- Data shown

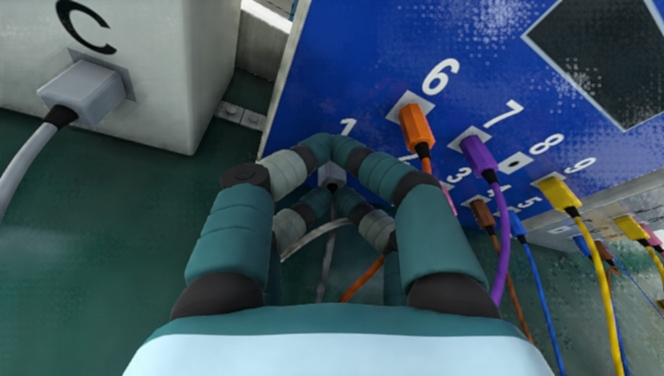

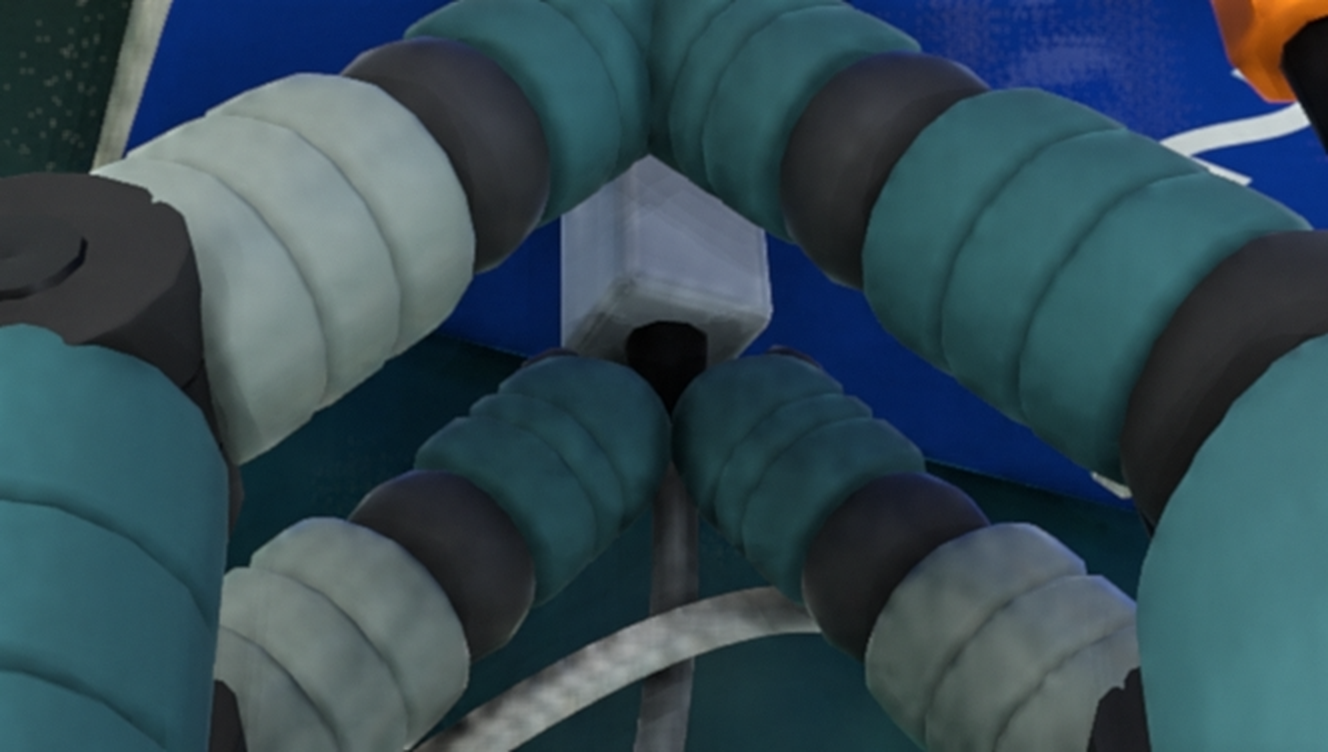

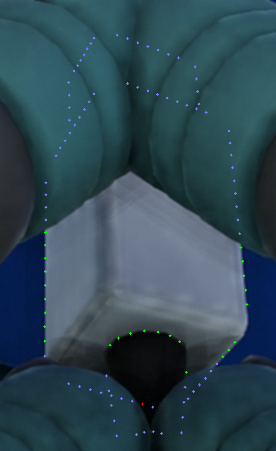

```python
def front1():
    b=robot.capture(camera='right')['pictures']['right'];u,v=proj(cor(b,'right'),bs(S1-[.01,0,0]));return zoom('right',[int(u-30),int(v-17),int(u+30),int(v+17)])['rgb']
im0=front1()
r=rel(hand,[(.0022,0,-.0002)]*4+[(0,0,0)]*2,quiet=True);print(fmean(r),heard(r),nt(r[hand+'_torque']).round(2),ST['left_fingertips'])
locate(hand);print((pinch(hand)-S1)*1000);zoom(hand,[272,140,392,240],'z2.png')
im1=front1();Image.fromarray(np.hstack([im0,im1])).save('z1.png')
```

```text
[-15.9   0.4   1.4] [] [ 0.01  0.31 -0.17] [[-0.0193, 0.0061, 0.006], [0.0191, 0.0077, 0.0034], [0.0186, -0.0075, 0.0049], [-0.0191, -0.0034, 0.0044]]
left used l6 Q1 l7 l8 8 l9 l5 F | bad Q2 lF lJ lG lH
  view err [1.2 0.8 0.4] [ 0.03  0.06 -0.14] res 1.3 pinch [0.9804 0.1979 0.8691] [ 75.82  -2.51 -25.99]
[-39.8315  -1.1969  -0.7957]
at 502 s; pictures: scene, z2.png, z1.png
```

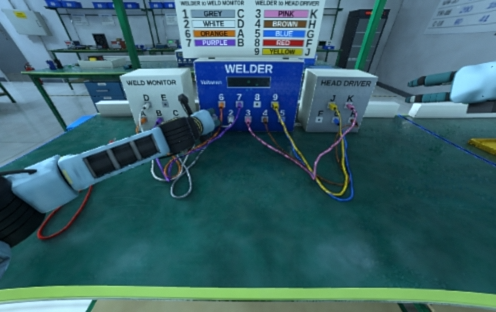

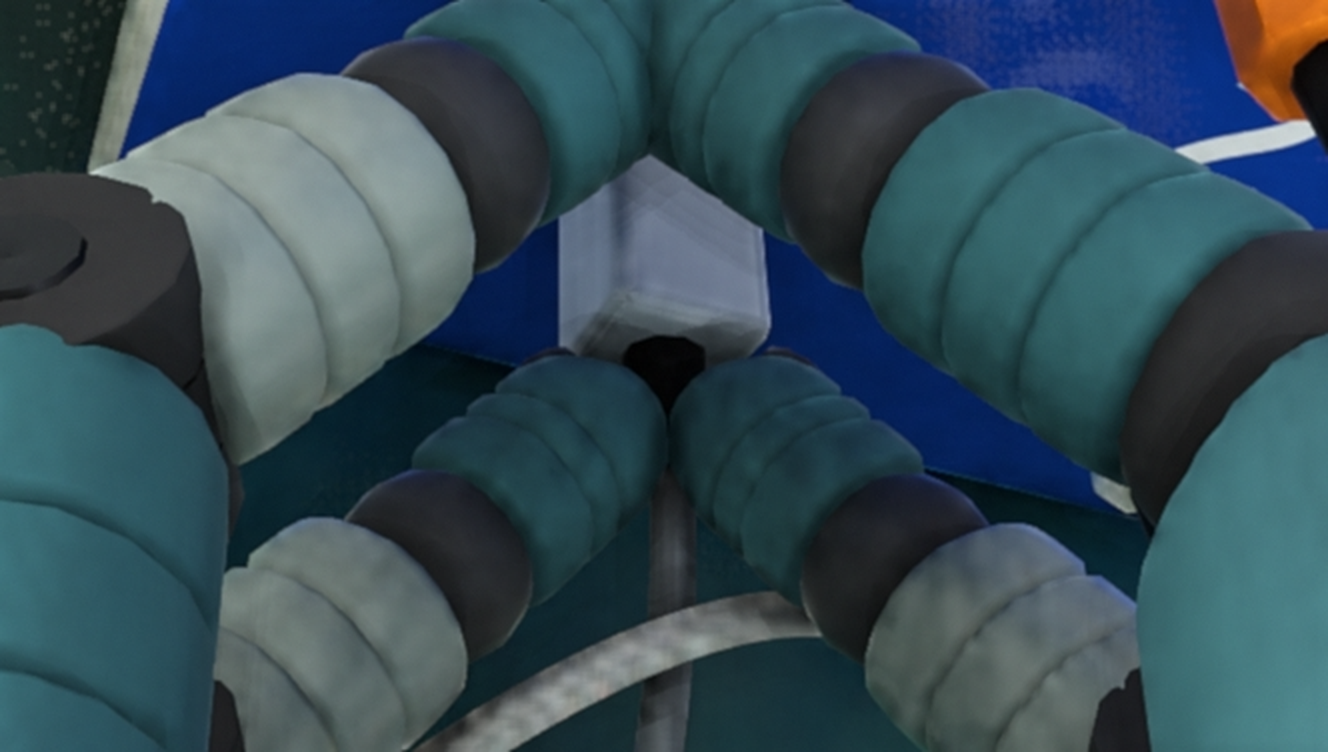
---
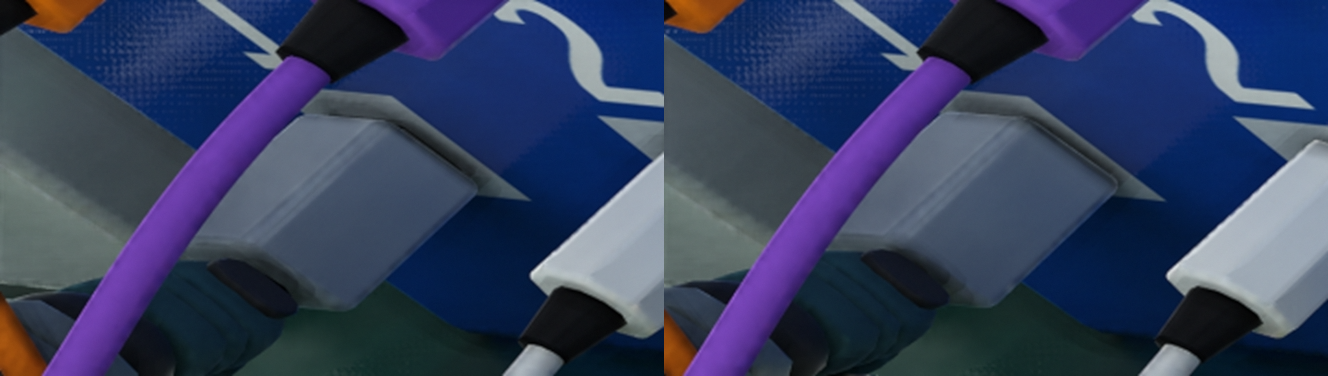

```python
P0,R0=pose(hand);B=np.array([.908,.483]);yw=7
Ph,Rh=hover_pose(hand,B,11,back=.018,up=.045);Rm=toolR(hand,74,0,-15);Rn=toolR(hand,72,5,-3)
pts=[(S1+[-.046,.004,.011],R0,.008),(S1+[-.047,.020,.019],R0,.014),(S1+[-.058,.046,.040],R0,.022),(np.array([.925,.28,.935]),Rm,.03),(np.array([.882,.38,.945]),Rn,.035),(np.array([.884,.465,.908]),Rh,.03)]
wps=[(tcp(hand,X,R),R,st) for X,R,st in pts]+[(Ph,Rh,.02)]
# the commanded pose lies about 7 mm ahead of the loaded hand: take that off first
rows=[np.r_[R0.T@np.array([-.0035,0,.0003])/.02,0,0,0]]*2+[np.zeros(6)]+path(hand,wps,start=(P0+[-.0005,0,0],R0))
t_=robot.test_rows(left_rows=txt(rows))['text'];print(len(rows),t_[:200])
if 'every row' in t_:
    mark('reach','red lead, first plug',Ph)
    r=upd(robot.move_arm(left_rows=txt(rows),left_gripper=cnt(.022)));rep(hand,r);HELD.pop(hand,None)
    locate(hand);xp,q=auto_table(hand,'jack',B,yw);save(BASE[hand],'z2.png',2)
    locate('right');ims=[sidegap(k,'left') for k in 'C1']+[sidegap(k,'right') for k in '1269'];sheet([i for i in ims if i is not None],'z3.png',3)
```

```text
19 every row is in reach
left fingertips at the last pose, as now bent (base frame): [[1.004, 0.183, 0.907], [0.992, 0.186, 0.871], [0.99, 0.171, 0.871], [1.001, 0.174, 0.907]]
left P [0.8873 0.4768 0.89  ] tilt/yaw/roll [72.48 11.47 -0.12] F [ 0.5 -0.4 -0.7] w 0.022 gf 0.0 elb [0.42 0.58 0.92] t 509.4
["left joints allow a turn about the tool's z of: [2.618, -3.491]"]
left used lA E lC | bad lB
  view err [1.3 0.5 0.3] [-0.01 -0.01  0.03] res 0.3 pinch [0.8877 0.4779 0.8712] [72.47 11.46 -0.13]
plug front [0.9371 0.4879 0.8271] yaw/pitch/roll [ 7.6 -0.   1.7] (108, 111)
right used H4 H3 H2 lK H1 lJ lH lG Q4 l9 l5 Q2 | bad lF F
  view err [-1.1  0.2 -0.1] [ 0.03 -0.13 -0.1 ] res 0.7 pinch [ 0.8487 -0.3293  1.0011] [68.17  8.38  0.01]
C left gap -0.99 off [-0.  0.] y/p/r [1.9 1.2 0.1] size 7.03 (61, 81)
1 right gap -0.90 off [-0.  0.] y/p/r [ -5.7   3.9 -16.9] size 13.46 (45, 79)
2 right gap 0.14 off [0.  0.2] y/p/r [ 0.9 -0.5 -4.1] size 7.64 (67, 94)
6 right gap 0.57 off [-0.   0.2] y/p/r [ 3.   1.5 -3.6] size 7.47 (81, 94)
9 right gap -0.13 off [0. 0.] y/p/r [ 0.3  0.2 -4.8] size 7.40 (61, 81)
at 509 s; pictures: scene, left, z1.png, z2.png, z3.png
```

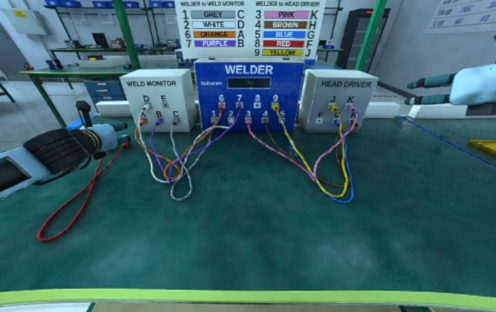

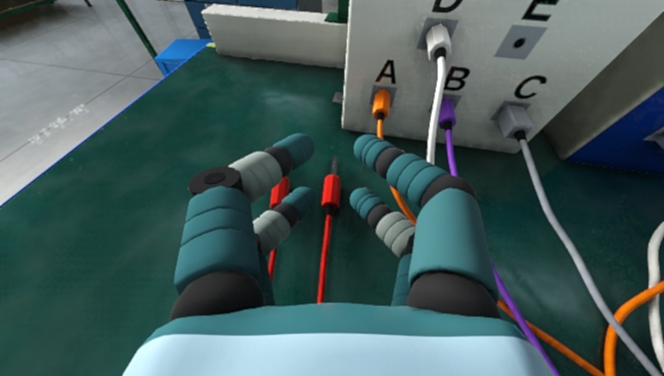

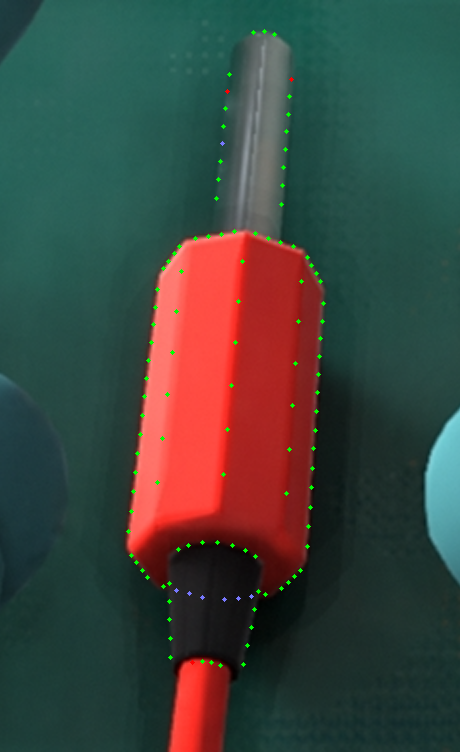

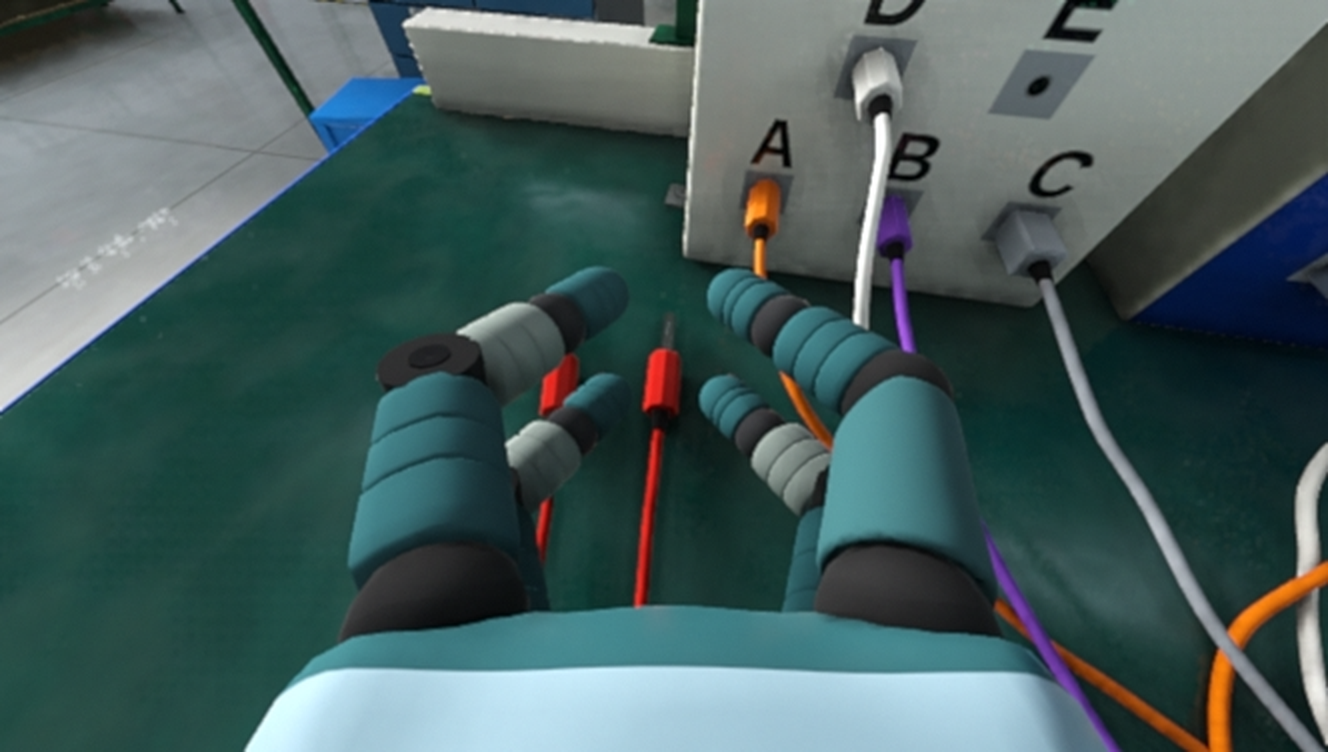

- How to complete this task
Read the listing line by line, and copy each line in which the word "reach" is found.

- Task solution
    mark('reach','red lead, first plug',Ph)
19 every row is in reach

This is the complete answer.